Participants are ultimately assigned 1 of 16 workplace personality types, the goal according to Myers-Briggs Asia MD and Psychologist Cameron Nott is to "help individuals develop a greater sense of self-awareness, in terms of their strengths and blindspots".
Nott says companies use Myers-Briggs for a number of practical applications within the workforce, including individual development, team building, conflict management, communication improvement, management training and more. It's also credited with creating workplace environments that discourage conflict and even determining where your boss may sit you.
Myers-Briggs is one of the oldest tests that employees are being subject to, created by Katharine Cook Briggs and her daughter Isabel Briggs Myers more than 70 years ago.
It was based on the work of psychiatrist Carl Jung, who speculated that humans experience the world from four primary perspectives.
Sensation, intuition, feeling, and thinking. He believed one of these four functions is dominant in each of us, most of the time.
The Myers Briggs Type Indicator gauges a predisposition and assigns a personality type - such as 'responsible realist' or 'imaginative motivator' - to the user to help the employer better understand the strengths of a worker.
Questions include "You consider yourself more creative than pragmatic" and can be answered anywhere from strongly agree, to strongly disagree. Questions are equal measure, tedious, abstract and repetitive according to Niru and her colleagues. This is all to make it hard for ambitious employees to game the test.
The premise of labelling people is not without its critics.
As early as 2006, the Consulting Psychology Journal reported that half of a group of volunteers retested five weeks after their initial evaluation, reported a different profile from their first.
It has led some researchers to speculate, the theory we all have an innate personality from birth, might not be true.

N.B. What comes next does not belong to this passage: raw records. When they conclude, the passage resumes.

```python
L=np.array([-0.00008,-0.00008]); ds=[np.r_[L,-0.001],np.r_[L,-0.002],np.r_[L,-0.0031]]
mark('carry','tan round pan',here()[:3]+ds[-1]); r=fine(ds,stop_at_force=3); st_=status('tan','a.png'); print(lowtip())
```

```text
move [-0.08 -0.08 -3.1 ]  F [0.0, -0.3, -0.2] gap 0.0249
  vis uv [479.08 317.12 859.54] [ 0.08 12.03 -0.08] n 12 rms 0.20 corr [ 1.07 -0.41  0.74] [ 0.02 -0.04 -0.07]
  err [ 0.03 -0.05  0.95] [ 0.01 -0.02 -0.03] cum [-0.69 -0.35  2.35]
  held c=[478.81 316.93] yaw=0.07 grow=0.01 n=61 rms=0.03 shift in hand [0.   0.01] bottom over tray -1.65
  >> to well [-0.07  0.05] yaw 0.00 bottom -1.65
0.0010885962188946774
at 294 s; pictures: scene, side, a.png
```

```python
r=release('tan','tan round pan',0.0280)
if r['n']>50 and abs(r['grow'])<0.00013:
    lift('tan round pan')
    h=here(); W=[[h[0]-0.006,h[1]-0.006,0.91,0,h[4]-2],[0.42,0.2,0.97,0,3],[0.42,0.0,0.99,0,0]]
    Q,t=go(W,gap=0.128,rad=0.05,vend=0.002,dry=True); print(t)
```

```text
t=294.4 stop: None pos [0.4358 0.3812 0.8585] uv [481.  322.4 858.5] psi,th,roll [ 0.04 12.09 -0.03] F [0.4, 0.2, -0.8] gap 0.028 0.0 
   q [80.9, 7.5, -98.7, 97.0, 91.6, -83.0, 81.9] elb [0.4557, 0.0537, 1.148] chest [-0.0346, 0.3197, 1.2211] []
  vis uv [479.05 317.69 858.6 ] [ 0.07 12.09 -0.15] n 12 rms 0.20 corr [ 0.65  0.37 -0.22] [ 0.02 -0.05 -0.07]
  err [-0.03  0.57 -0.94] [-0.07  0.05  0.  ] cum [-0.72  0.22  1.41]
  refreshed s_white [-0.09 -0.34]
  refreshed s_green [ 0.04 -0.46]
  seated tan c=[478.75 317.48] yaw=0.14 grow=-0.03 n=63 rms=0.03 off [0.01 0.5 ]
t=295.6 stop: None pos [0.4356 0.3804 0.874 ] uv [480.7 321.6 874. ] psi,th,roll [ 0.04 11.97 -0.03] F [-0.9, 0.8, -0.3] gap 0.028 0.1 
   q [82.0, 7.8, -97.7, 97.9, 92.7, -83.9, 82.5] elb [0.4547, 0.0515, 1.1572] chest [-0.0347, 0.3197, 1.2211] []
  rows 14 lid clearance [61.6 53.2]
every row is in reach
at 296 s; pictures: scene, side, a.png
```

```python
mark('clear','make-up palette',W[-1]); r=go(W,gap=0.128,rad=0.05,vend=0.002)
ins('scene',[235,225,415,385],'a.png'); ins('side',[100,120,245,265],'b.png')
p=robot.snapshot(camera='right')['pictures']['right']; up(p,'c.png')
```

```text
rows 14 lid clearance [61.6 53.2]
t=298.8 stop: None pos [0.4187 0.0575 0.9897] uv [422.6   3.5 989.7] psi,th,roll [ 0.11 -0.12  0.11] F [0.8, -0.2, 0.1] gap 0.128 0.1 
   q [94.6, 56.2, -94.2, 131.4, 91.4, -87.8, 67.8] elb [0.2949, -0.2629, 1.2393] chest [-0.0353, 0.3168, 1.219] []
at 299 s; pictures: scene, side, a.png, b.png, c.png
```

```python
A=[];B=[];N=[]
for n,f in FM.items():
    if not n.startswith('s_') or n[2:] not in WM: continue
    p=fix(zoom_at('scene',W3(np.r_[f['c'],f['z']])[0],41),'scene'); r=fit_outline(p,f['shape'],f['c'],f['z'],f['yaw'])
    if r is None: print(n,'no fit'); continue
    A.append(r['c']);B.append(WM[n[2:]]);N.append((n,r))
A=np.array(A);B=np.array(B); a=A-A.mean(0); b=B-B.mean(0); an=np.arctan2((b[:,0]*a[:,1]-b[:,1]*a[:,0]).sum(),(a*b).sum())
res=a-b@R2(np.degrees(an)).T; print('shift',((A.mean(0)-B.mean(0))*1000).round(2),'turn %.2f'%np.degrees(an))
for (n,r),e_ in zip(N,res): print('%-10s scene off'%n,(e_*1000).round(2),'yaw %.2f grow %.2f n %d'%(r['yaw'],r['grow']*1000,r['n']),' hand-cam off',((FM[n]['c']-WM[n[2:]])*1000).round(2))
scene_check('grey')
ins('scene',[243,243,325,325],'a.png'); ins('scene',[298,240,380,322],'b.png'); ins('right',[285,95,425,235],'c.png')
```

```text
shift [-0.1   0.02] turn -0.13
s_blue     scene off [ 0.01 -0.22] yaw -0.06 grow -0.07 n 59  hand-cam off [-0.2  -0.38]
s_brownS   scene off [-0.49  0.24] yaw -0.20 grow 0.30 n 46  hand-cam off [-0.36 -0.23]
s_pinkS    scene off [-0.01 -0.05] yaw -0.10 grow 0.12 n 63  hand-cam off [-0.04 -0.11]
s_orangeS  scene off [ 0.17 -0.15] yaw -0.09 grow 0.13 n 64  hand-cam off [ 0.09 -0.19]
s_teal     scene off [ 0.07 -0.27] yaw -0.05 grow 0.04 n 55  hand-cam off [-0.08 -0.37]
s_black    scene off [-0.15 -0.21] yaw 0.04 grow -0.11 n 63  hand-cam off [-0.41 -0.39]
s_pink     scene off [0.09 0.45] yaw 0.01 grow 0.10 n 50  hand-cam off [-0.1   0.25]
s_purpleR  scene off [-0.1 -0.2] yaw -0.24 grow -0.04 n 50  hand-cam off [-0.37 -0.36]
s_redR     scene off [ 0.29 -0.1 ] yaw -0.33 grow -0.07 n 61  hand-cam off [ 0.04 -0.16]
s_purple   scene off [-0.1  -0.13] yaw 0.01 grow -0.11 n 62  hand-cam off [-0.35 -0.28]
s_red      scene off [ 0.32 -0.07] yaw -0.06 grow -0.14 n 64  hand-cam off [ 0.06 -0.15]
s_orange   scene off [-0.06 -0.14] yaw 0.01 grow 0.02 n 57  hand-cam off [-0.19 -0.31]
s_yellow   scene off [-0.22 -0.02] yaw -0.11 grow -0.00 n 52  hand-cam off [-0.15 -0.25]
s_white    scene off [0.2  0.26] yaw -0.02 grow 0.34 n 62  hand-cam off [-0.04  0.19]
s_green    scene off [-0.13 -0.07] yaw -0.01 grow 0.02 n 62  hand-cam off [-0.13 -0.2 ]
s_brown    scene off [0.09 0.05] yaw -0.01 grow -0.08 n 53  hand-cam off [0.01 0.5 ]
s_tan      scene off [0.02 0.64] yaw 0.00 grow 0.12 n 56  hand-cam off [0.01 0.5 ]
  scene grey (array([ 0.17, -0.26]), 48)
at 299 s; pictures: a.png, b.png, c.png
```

That's a caution disregarded by other academics, corporations and individuals. More than 80 per cent of Fortune 500 companies use the test within their organisations, with more than 50 million individuals having taken the test to date.
Myers-Briggs licenses the test to psychologists around the world, who in turn become consultants to organisations. That is estimated to net the Myers-Briggs foundation more than $30 million dollars annually.
The MBTI is part of a myriad of workplace testing instruments used by employers to maximise employee performance in today's increasingly complex workplace.
Companies like Google are notorious for stringent hiring tests, with their complex recruitment questions going viral as far back as 2009 when Business Insider journalist Nicholas Carlson published the headline "15 Google Interview Questions That Will Make You Feel Stupid". A sample question included "How many golf balls can fit in a school bus?" (answer below*).
It might not be surprising employee profiling is common in large tech and management consultancies. Employees remain the single-largest expense for companies, so with streamlining the lifeblood of Silicon Valley, it's logical that white collar jobs which can't be automated or outsourced, will be optimised.
Our Kiwi companies are predominantly small to medium-sized enterprises (SMEs), but Silicon Valley has come to the rescue with testing tools for those workforces too. TalentToday.com is one of a myriad of startups offering personality tests that can be delivered via a web browser, despite critics arguing these tests aren't as scientifically accurate as Myers-Briggs.
For Balu and her colleagues, they're conscious of the criticisms of all personality tests, but have an open-minded outlook. "I was a little sceptical at first, but then I read the report and was like yeah, that is me," says Balu.
Whether you're willing to take the plunge on the Myers-Briggs will, of course, be dependent on if you have a predisposition to "judging" the test based on the scepticism you've read above, or "perceiving", an openness to test the test for yourself. Or so its advocates would argue.
*For those who were curious, mathematicians hypothesise around 500,000 golf balls fit inside the average school bus. Google, of course, will be more focused on your mathematics methodology, than your specific outcome.